Per quanto attiene alla responsabilità penale vi è da sottolineare che questa è connessa ad un fatto illecito che la legge qualifica come “reato”, ed in base al primo comma dell’art. 27 della Costituzione essa è sempre ed esclusivamente di natura personale. In proposito è opportuno ricordare che il nostro ordinamento giuridico in materia penale si conforma al principio espressamente sancito dal secondo comma dell’art. 27, secondo il quale “L’imputato non è considerato colpevole sino alla condanna definitiva”, vale a dire fino all’esperimento di tutti i gradi di giudizio, all’esito dei quali la sentenza si qualifica come “passata in giudicato”.

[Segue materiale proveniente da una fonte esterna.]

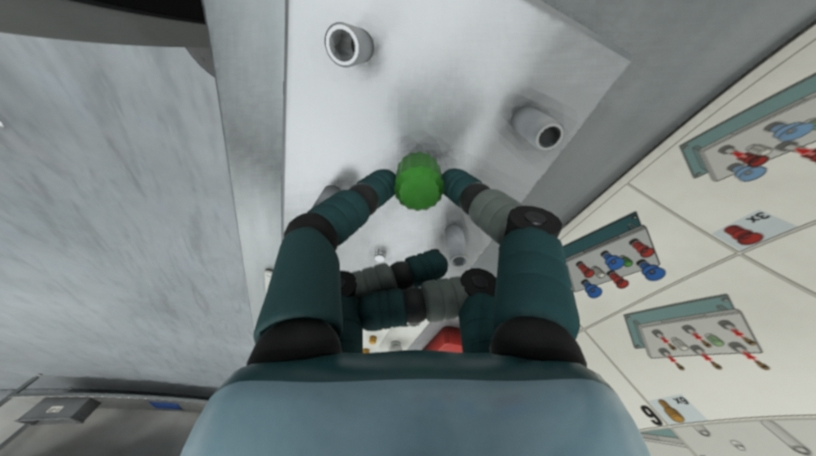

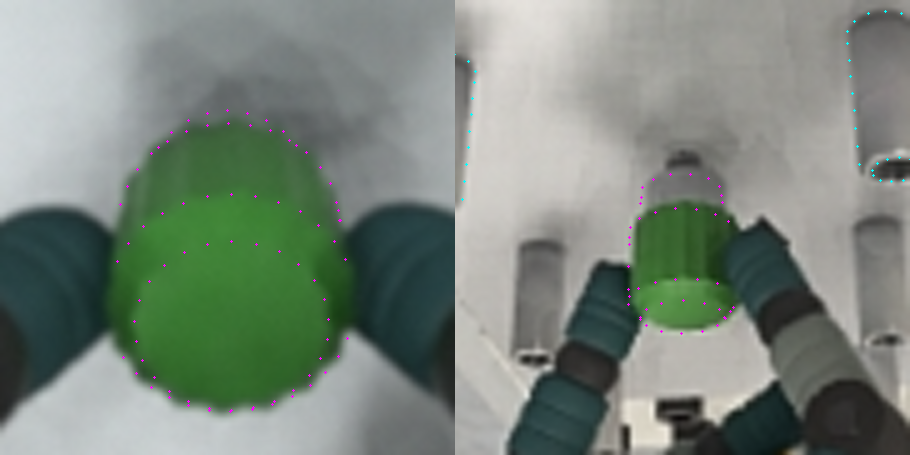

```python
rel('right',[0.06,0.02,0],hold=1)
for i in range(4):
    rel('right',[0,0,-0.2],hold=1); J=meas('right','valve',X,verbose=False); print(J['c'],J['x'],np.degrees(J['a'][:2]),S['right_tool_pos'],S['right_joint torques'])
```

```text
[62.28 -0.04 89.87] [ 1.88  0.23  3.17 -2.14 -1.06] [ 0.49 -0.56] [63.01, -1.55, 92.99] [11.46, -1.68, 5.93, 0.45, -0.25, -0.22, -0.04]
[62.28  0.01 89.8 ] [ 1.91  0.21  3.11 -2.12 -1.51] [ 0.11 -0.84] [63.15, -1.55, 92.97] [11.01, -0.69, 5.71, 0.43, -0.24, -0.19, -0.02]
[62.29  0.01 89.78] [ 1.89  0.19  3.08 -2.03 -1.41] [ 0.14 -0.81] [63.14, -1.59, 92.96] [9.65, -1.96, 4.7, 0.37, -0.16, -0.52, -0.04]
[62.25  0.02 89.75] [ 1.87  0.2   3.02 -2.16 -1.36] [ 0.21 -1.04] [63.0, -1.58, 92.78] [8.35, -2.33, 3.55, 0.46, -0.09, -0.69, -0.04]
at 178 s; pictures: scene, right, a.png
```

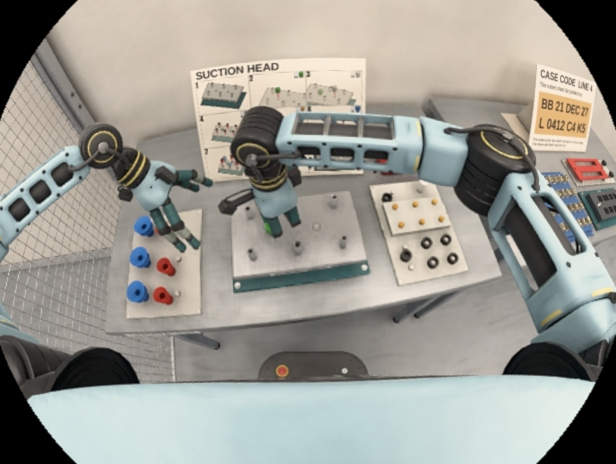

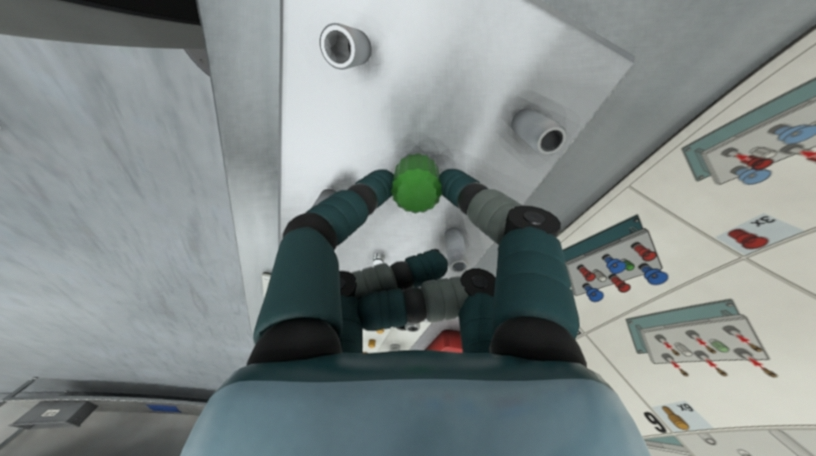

L’art. 39 del Codice Penale (Titolo III, Capo I) distingue i reati in delitti e contravvenzioni, a seconda delle diverse pene per essi rispettivamente stabilite dal codice penale stesso; reclusione e/o multa per i primi; arresto e/o ammenda per le seconde.

La responsabilità penale dei dipendenti delle pubbliche amministrazioni, tenuto conto delle specifiche connotazioni del rapporto di pubblico impiego (pubblico ufficiale: art. 357; incaricato di pubblico servizio: art. 358; abuso d’ufficio: art. 323; ritardo o omissione di atti d’Ufficio: art: 328), si configura in modo del tutto peculiare, complessivamente ridefinito dalla legge 26.4.1990, n. 86 e dalla legge 7.2.1991, n. 181.

Successivi interventi legislativi hanno introdotto alcune specifiche modifiche in tema di sospensione dal servizio, e sul rapporto tra sentenze penali e procedimenti disciplinari; materia – quest’ultima – sulla quale sono recentemente intervenute la legge 15/2009 e il D.L.vo 150/2009 (“Brunetta”).

La responsabilità civile consiste invece nel dovere giuridico di risarcire il danno conseguente alla lesione di un interesse altrui. In dottrina viene normalmente evidenziata la distinzione tra responsabilità contrattuale ed extra-contrattuale.

La responsabilità “contrattuale” insorge quando l’obbligo del risarcimento del danno deriva dalla violazione di un obbligo derivante da un preesistente contratto o dalla legge nei confronti di un soggetto previamente determinato. Questa tipologia si fonda sull’art. 1218 del codice civile: “Il debitore che non esegue esattamente la prestazione dovuta è tenuto al risarcimento del danno, se non prova che l’inadempimento o il ritardo è stato determinato da impossibilità della prestazione derivante da causa a lui non imputabile”. La responsabilità extracontrattuale – detta anche “aquiliana” – insorge invece quando un soggetto, in violazione del principio del neminem laedere, provoca ad altra persona un danno ingiusto, con conseguente obbligo al risarcimento del danno stesso.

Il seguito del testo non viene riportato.